IRLGJun 1, 2020

Dimensionality Reduction for Sentiment Classification: Evolving for the Most Prominent and Separable Features

arXiv:2006.04680v1
Originality Incremental advance
AI Analysis

This work addresses the challenge of high-dimensional and noisy text data for sentiment analysis, but it appears incremental as it builds on prior TPC and TPR methods.

The paper tackles the problem of dimensionality reduction in sentiment classification by proposing a new framework, SentiTPC and SentiTPR, which reduces feature dimensions and improves classifier performance, as shown by extensive experimental results.

In sentiment classification, the enormous amount of textual data, its immense dimensionality, and inherent noise make it extremely difficult for machine learning classifiers to extract high-level and complex abstractions. In order to make the data less sparse and more statistically significant, the dimensionality reduction techniques are needed. But in the existing dimensionality reduction techniques, the number of components needs to be set manually which results in loss of the most prominent features, thus reducing the performance of the classifiers.
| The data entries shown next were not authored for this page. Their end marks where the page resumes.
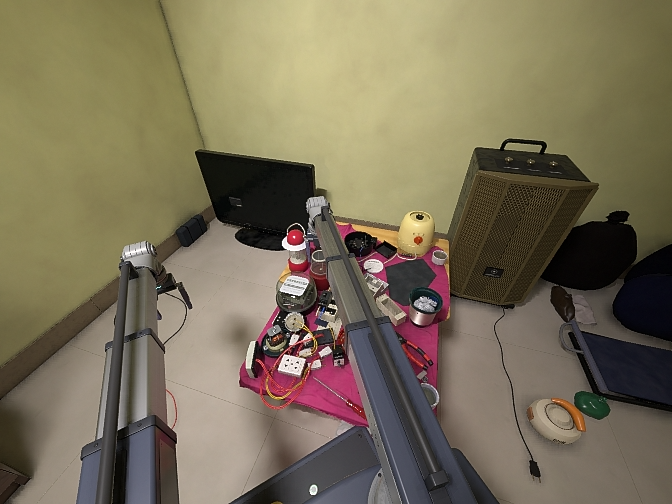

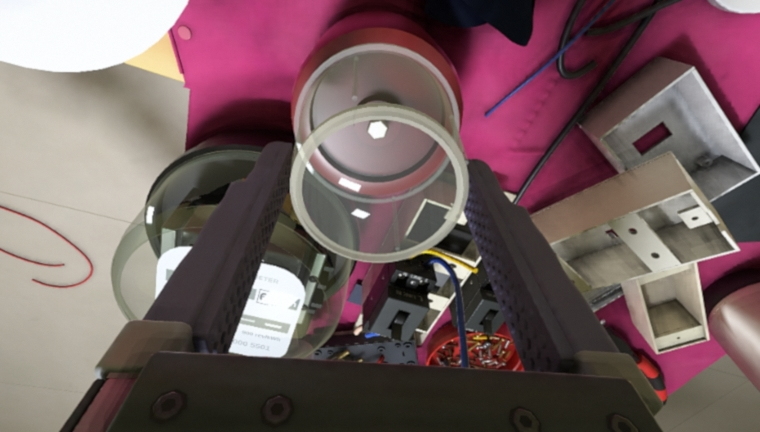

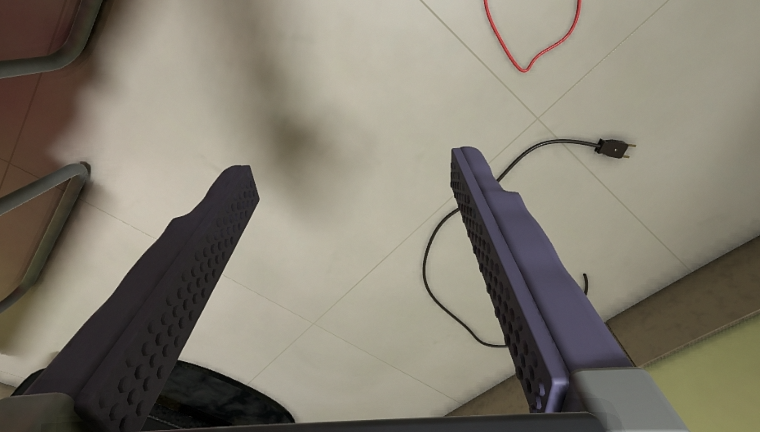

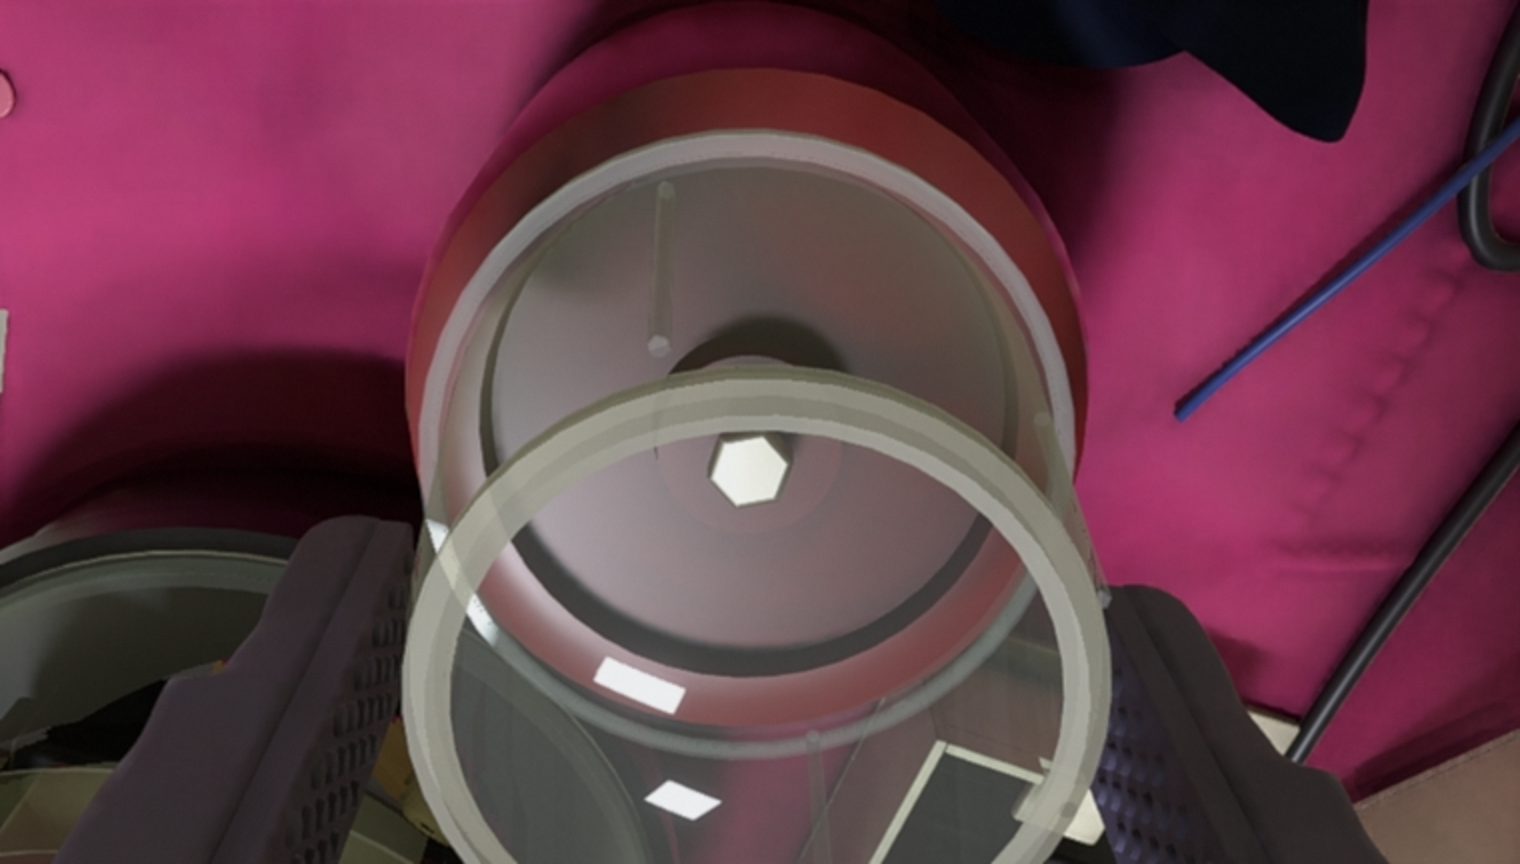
Our prior work, i.e., Term Presence Count (TPC) and Term Presence Ratio (TPR) have proven to be effective techniques as they reject the less separable features. However, the most prominent and separable features might still get removed from the initial feature set despite having higher distributions among positive and negative tagged documents. To overcome this problem, we have proposed a new framework that consists of two-dimensionality reduction techniques i.e., Sentiment Term Presence Count (SentiTPC) and Sentiment Term Presence Ratio (SentiTPR). These techniques reject the features by considering term presence difference for SentiTPC and ratio of the distribution distinction for SentiTPR. Additionally, these methods also analyze the total distribution information. Extensive experimental results exhibit that the proposed framework reduces the feature dimension by a large scale, and thus significantly improve the classification performance.